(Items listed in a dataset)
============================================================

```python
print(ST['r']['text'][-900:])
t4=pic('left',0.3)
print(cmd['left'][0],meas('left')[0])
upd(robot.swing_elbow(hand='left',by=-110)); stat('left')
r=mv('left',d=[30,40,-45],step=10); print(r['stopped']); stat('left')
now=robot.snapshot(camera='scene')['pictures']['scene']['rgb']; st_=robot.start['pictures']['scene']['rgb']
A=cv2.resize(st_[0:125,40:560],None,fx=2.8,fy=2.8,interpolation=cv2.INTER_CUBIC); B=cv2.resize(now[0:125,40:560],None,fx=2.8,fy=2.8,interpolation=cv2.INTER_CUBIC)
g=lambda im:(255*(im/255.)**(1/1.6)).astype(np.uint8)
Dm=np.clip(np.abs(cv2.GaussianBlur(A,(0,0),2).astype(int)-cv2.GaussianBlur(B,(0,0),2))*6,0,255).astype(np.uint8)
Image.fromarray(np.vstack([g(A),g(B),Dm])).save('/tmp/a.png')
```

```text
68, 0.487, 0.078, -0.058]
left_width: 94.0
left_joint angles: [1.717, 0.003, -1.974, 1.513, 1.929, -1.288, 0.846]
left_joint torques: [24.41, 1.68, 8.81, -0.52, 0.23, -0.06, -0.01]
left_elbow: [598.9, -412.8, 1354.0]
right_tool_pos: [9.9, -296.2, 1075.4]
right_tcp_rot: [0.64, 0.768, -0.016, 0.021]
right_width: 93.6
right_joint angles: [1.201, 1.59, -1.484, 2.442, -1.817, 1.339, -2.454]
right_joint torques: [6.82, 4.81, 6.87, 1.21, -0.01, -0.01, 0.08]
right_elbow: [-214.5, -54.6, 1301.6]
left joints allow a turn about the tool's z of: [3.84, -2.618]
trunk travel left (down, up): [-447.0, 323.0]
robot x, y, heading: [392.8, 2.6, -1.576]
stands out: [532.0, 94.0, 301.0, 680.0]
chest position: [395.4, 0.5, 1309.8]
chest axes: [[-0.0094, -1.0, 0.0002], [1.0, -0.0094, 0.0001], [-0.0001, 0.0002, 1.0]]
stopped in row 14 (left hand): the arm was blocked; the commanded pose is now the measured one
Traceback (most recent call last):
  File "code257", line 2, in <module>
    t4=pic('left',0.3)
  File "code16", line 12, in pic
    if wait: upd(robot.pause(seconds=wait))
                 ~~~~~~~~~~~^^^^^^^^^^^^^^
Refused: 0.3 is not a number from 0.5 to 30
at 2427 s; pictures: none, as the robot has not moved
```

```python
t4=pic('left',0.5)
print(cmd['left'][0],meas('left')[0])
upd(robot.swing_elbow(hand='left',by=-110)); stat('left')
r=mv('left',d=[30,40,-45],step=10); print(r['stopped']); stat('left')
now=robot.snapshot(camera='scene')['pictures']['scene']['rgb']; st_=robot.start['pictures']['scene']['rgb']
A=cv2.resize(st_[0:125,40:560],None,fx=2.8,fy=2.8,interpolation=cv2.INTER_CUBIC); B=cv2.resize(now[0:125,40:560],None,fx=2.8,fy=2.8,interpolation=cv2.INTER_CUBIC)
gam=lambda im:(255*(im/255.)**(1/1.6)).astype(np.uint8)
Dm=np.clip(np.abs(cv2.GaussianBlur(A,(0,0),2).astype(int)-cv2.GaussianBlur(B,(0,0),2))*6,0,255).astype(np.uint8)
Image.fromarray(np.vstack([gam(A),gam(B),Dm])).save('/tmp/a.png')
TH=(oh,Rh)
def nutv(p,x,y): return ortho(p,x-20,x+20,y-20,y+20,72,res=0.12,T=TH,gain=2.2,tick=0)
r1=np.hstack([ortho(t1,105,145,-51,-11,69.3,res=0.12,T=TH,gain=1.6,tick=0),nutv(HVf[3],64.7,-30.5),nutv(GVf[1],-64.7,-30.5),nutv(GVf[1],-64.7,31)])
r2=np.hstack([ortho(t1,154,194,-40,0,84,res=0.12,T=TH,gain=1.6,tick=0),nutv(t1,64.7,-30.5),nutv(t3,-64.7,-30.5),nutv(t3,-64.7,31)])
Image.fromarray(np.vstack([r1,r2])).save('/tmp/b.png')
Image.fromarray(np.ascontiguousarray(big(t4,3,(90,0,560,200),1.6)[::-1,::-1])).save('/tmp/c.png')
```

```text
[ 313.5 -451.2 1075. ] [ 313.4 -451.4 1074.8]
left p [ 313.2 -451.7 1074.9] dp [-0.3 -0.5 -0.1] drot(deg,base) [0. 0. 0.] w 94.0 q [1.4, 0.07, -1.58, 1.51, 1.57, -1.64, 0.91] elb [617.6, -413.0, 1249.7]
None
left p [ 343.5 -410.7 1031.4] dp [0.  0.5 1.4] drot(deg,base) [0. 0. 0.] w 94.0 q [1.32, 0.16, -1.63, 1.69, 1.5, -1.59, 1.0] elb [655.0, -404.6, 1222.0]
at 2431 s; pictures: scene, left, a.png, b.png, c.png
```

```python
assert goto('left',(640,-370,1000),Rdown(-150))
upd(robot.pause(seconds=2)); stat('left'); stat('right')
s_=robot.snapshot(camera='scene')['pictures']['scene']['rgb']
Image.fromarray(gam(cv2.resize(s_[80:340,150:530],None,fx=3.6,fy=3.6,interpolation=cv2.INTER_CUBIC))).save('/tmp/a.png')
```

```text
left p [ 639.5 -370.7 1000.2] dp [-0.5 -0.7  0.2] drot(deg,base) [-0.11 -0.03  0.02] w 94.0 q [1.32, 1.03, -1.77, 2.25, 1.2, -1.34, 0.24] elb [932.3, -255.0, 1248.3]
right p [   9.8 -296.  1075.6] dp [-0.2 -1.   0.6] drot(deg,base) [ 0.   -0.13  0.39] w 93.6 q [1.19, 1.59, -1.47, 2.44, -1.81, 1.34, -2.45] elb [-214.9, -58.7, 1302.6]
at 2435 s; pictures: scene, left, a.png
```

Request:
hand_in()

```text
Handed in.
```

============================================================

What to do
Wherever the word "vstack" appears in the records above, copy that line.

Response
Image.fromarray(np.vstack([g(A),g(B),Dm])).save('/tmp/a.png')
Image.fromarray(np.vstack([gam(A),gam(B),Dm])).save('/tmp/a.png')
Image.fromarray(np.vstack([r1,r2])).save('/tmp/b.png')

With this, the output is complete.